“Броненосец «Потемкин»” стал первым великим произведением советского кинематографа. Им восторгались Чарли Чаплин, Рабиндранат Тагор, Луиджи Пиранделло, Альберт Эйнштейн, Теодор Драйзер, Бернард Шоу, Джеймс Джойс. Его до сих пор включают в разнообразные списки “лучших фильмов всех времен”. Его создателю было двадцать семь лет. Шкловский настаивал, что в те годы Эйзенштейн был “красив как ангел”: золотоволосый, сероглазый, широкоплечий, крепкий, но легкий в движениях. (Другие вспоминали, что уже тогда низкорослый режиссер обладал заметной лысиной, большими очками и высоким петушиным голосом, которого очень стеснялся и оттого страдал.)
За фантастическую эрудицию и колоссальную самоуверенность (скрывавшую многочисленные комплексы) друзья прозвали Эйзенштейна стариком. Студенты его уважали и боялись: на занятиях Эйзенштейн обрушивал на них лавину сведений из истории литературы и искусства, сопровождая их остроумными комментариями и блистательными парадоксами. (Эйзенштейн создал первый в мире учебный курс и программу по кинорежиссуре.)
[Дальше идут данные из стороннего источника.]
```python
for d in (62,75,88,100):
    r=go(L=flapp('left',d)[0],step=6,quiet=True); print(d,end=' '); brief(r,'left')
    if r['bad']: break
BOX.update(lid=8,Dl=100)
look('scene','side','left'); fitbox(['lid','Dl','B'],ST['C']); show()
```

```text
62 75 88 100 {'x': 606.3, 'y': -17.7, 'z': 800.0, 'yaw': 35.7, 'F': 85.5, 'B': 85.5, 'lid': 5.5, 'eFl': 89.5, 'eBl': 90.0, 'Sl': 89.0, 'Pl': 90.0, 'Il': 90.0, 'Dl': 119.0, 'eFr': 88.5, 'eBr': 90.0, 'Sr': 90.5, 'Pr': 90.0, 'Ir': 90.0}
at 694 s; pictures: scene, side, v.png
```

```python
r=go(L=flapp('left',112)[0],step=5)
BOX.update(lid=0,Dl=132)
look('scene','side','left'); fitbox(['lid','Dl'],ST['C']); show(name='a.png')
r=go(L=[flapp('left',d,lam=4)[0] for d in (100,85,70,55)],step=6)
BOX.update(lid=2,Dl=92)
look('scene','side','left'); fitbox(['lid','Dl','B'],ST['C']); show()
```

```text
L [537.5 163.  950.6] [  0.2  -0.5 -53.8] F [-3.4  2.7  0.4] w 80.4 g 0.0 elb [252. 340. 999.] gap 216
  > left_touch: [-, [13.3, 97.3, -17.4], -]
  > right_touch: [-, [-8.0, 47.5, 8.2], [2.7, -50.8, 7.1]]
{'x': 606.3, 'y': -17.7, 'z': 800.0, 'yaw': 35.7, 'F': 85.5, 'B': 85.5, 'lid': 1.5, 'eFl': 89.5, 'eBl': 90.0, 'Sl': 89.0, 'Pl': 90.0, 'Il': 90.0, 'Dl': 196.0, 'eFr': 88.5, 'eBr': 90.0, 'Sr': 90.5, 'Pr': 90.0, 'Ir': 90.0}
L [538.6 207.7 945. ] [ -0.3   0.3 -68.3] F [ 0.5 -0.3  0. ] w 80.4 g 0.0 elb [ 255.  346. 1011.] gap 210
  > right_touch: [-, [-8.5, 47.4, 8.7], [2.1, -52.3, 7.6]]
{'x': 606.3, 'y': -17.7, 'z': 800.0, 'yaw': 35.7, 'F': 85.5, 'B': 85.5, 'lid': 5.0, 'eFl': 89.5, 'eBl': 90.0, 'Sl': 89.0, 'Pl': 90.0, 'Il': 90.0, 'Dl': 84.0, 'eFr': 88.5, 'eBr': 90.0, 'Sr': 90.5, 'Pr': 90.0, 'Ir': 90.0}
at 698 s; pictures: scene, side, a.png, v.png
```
В тот день (а дело происходило, как считают историки, весной 1929 года) Эйзенштейн занимался со студентами не один. С ним были его коллеги, соратники по созданию “Броненосца «Потемкина»” – кинооператор Эдуард Тиссэ и сценарист, ассистент режиссера Григорий Александров (его настоящая фамилия была Мормоненко).
Об Александрове расскажу особо. С Эйзенштейном он познакомился, когда ему было восемнадцать лет, а тому двадцать три. Юный поэт, высокий красавчик Гриша, голубоглазый, обходительный и мягкий (так описывал его в своих мемуарах Эйзенштейн), приехал в Москву из провинции, чтобы стать актером. Эйзенштейн был среди первых его учителей. Они подружились. Когда Эйзенштейн начал снимать фильмы, Александров стал его ассистентом, а затем и сорежиссером. Он сделался необходимым для Эйзенштейна человеком, его “творческой тенью”, исполняя множество разных функций: помогал писать сценарии; участвовал в постановках как актер; когда нужно, крутил ручку кинокамеры или командовал массовкой. Энергии и сообразительности у Александрова было хоть отбавляй.
Занятие прервал вбежавший в класс бледный от волнения, запыхавшийся дежурный: “Эйзенштейн, Тиссэ, Александров – быстро в канцелярию! Вам звонит товарищ Сталин!” Наша троица в мгновение ока оказалась у телефона.
– Извините, что я оторвал вас от работы, – начал разговор с киношниками генеральный секретарь партии. – Я бы хотел с вами поговорить. Когда у вас, товарищи, найдется свободное время? Вам удобно завтра в два часа дня?